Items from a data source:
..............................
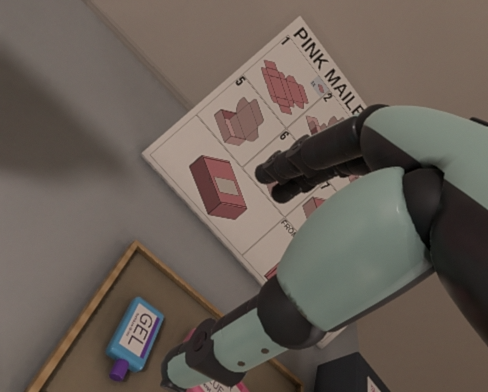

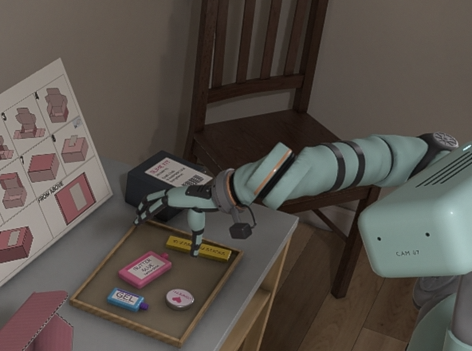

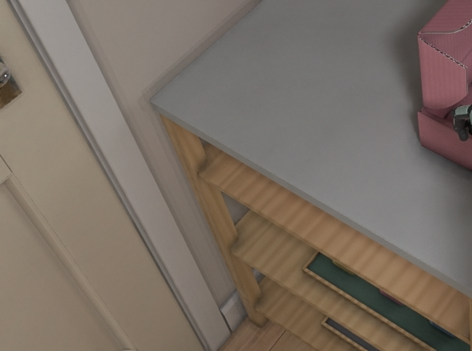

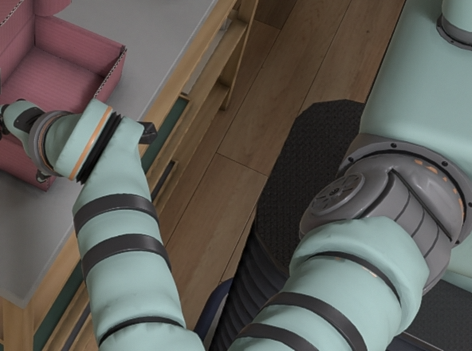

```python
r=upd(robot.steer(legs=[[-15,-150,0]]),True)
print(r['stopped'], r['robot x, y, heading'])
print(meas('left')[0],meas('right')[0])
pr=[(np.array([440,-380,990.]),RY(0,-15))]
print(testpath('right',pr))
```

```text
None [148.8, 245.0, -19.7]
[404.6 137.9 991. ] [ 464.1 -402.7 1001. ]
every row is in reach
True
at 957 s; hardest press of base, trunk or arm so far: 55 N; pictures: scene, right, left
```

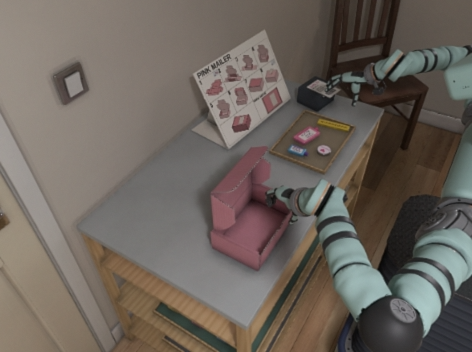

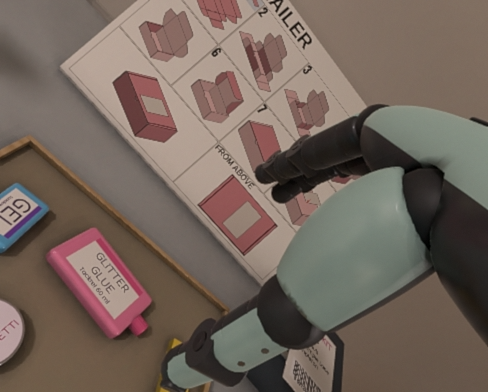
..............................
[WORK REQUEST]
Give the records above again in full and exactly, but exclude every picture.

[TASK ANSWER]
```python
r=upd(robot.steer(legs=[[-15,-150,0]]),True)
print(r['stopped'], r['robot x, y, heading'])
print(meas('left')[0],meas('right')[0])
pr=[(np.array([440,-380,990.]),RY(0,-15))]
print(testpath('right',pr))
```

```text
None [148.8, 245.0, -19.7]
[404.6 137.9 991. ] [ 464.1 -402.7 1001. ]
every row is in reach
True
at 957 s; hardest press of base, trunk or arm so far: 55 N; pictures: scene, right, left
```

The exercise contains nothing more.